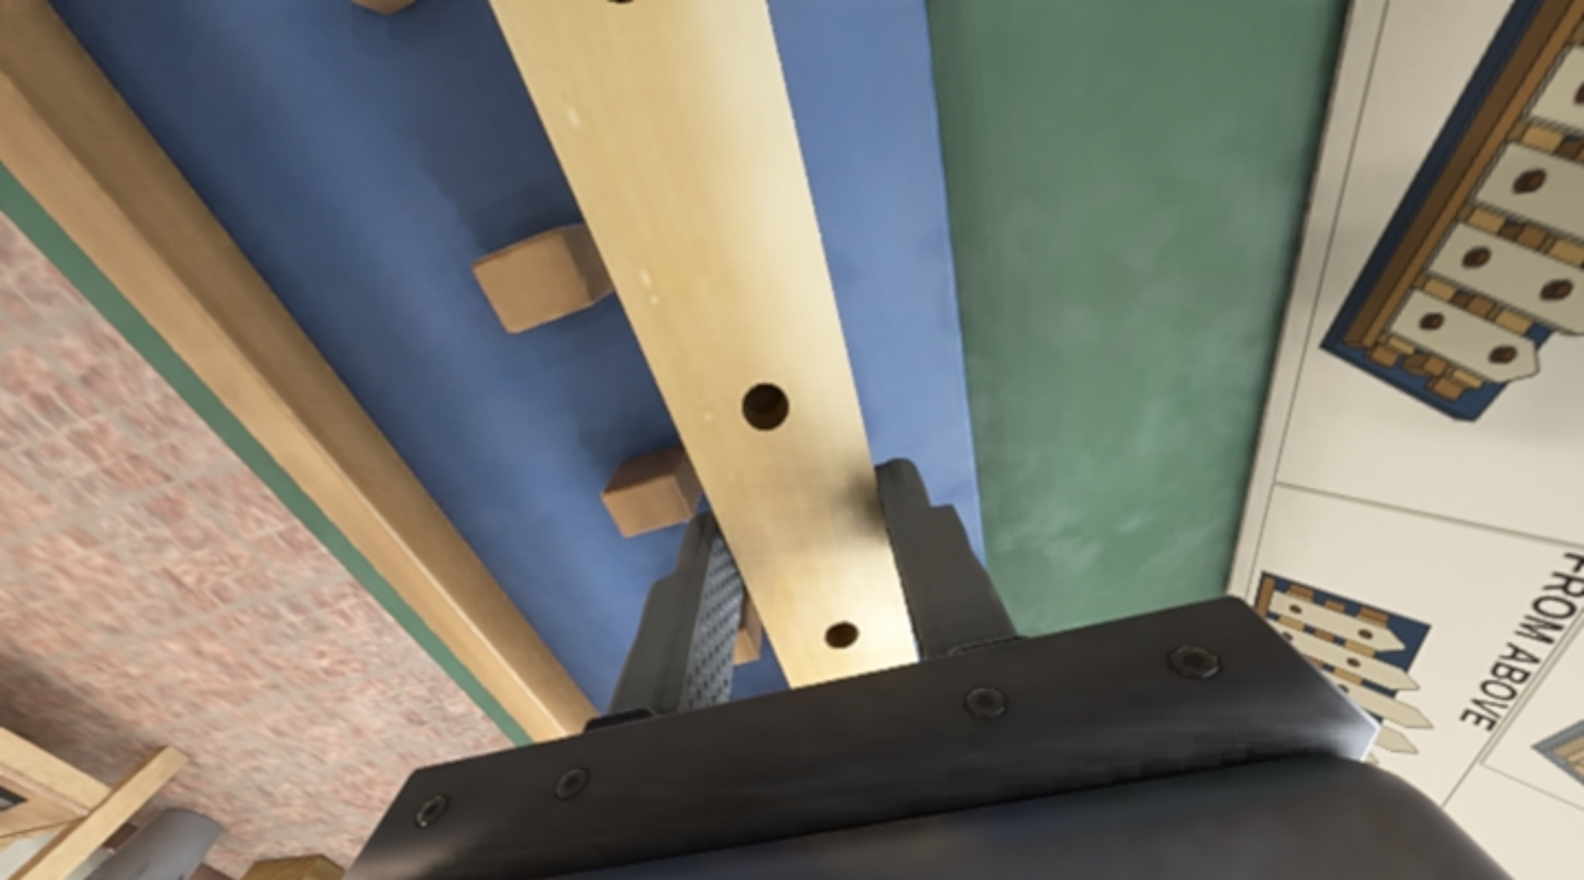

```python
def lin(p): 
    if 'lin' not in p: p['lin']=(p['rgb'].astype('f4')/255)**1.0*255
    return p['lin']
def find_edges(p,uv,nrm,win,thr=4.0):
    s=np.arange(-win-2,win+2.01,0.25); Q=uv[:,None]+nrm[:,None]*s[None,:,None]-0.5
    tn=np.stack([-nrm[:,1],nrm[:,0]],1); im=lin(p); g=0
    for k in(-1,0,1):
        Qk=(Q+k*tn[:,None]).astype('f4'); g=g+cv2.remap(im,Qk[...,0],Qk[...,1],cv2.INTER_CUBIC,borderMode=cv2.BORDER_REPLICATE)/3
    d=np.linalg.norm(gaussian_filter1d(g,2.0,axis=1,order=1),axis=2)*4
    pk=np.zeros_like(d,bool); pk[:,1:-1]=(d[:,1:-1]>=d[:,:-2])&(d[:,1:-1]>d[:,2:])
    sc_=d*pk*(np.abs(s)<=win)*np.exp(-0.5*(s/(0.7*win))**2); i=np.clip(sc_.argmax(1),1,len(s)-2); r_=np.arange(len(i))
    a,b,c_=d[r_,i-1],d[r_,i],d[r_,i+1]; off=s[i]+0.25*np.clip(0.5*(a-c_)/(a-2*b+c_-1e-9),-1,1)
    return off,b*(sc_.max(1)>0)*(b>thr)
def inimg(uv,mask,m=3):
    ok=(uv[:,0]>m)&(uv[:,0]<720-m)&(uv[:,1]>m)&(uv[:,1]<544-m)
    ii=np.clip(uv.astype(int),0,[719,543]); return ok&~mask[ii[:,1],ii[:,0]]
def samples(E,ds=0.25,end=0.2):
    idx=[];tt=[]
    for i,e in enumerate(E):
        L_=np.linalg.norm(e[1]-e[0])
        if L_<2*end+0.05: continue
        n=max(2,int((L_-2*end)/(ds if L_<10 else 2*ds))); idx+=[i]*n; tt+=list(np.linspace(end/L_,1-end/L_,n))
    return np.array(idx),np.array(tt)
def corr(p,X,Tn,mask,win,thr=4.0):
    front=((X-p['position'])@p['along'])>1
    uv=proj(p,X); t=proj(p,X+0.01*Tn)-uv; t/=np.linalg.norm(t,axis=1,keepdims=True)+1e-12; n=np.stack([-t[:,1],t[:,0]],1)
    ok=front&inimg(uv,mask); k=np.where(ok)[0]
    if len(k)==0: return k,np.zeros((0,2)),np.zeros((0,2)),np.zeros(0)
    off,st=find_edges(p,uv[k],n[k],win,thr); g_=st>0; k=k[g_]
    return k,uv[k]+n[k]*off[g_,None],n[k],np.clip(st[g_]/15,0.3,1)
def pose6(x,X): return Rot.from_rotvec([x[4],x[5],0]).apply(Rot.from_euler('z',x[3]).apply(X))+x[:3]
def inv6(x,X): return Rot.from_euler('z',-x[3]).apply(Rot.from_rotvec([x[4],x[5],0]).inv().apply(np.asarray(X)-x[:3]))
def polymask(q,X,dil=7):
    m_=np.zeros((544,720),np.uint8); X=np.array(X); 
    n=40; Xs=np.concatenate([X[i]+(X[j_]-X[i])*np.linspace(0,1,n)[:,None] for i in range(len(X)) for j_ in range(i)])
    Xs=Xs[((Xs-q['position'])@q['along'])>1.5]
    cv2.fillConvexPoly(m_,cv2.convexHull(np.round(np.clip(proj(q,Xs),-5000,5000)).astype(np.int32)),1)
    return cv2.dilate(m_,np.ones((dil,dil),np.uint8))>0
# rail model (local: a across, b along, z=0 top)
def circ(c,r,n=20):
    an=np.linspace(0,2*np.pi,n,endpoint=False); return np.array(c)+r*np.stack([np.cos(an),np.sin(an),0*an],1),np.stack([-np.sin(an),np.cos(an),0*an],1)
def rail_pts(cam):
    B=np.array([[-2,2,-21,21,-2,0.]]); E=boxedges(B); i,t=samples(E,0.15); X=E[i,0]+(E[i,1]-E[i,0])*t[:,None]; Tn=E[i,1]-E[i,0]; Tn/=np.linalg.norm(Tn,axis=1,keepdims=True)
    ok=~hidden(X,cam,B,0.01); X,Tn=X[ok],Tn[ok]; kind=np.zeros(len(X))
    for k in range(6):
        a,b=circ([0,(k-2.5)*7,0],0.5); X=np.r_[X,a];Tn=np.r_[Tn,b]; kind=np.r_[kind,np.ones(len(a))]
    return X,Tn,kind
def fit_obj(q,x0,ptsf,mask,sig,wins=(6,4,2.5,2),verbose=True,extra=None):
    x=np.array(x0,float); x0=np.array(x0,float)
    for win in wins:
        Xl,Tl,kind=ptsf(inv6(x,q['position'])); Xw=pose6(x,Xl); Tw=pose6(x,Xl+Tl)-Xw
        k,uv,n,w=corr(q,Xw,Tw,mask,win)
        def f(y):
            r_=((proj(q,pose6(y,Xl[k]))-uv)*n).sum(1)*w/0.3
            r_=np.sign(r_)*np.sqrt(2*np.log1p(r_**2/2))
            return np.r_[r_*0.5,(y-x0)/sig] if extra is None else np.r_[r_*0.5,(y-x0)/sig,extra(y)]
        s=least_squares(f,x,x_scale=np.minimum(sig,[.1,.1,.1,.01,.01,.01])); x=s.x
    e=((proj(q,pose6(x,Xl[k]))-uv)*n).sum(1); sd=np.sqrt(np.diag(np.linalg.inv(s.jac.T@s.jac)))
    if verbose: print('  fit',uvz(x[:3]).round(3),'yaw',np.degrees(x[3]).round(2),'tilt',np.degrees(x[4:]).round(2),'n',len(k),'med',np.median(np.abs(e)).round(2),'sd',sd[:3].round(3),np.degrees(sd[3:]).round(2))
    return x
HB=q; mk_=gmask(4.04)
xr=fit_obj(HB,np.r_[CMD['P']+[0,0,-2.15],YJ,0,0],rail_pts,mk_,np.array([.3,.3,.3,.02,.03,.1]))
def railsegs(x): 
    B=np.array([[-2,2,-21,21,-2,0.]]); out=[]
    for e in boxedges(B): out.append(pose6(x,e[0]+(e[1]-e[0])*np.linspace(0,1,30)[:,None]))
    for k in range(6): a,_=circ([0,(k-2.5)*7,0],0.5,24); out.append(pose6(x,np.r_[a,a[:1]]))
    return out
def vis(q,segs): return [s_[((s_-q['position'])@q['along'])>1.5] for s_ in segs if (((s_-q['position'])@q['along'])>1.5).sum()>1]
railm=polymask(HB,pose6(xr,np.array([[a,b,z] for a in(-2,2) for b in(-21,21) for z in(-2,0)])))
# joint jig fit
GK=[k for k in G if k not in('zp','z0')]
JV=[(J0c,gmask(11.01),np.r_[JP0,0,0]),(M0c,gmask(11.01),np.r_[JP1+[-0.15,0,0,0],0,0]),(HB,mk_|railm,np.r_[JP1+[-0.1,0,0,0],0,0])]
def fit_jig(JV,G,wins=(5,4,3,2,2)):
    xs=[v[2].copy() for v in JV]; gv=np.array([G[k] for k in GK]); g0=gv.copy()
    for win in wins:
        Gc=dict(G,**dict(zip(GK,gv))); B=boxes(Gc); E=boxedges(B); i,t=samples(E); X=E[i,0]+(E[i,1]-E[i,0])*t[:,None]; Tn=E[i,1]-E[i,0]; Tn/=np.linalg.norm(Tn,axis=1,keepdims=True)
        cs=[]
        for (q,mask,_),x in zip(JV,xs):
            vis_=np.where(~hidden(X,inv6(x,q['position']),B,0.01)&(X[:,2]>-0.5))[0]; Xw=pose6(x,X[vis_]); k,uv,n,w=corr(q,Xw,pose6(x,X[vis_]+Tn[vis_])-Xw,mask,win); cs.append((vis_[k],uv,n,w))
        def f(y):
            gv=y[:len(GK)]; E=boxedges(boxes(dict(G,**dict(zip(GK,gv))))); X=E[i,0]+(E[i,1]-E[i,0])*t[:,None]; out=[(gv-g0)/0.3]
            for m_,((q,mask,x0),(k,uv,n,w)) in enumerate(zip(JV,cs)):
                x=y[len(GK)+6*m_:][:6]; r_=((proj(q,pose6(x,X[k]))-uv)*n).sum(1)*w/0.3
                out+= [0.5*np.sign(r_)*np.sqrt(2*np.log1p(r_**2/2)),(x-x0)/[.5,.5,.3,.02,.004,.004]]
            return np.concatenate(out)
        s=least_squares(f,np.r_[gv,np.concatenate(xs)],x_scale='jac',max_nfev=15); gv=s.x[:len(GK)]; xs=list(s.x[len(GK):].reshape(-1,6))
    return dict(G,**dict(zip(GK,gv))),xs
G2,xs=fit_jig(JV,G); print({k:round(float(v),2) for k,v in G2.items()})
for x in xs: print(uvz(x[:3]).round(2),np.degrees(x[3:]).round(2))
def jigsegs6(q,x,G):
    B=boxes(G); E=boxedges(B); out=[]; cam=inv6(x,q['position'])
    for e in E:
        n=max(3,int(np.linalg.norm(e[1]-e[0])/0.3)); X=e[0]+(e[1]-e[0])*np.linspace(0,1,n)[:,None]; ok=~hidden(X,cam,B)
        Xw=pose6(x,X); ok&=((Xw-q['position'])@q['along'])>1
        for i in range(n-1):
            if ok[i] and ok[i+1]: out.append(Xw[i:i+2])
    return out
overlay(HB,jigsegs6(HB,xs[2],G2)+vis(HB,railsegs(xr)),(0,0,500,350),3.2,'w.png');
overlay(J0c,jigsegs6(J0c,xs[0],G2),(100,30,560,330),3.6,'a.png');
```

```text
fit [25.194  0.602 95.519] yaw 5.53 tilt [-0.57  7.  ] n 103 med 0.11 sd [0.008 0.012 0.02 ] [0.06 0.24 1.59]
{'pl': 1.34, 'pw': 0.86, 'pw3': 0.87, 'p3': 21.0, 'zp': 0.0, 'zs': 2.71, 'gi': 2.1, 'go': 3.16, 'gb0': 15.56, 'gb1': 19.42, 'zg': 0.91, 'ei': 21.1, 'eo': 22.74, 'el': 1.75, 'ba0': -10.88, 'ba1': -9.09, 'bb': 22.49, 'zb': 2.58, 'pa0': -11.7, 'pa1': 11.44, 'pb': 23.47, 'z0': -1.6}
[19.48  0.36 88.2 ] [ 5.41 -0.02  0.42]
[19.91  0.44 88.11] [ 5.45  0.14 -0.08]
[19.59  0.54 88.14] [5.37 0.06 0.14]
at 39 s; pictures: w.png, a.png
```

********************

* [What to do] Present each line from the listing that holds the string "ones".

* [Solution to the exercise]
    return cv2.dilate(m_,np.ones((dil,dil),np.uint8))>0
        a,b=circ([0,(k-2.5)*7,0],0.5); X=np.r_[X,a];Tn=np.r_[Tn,b]; kind=np.r_[kind,np.ones(len(a))]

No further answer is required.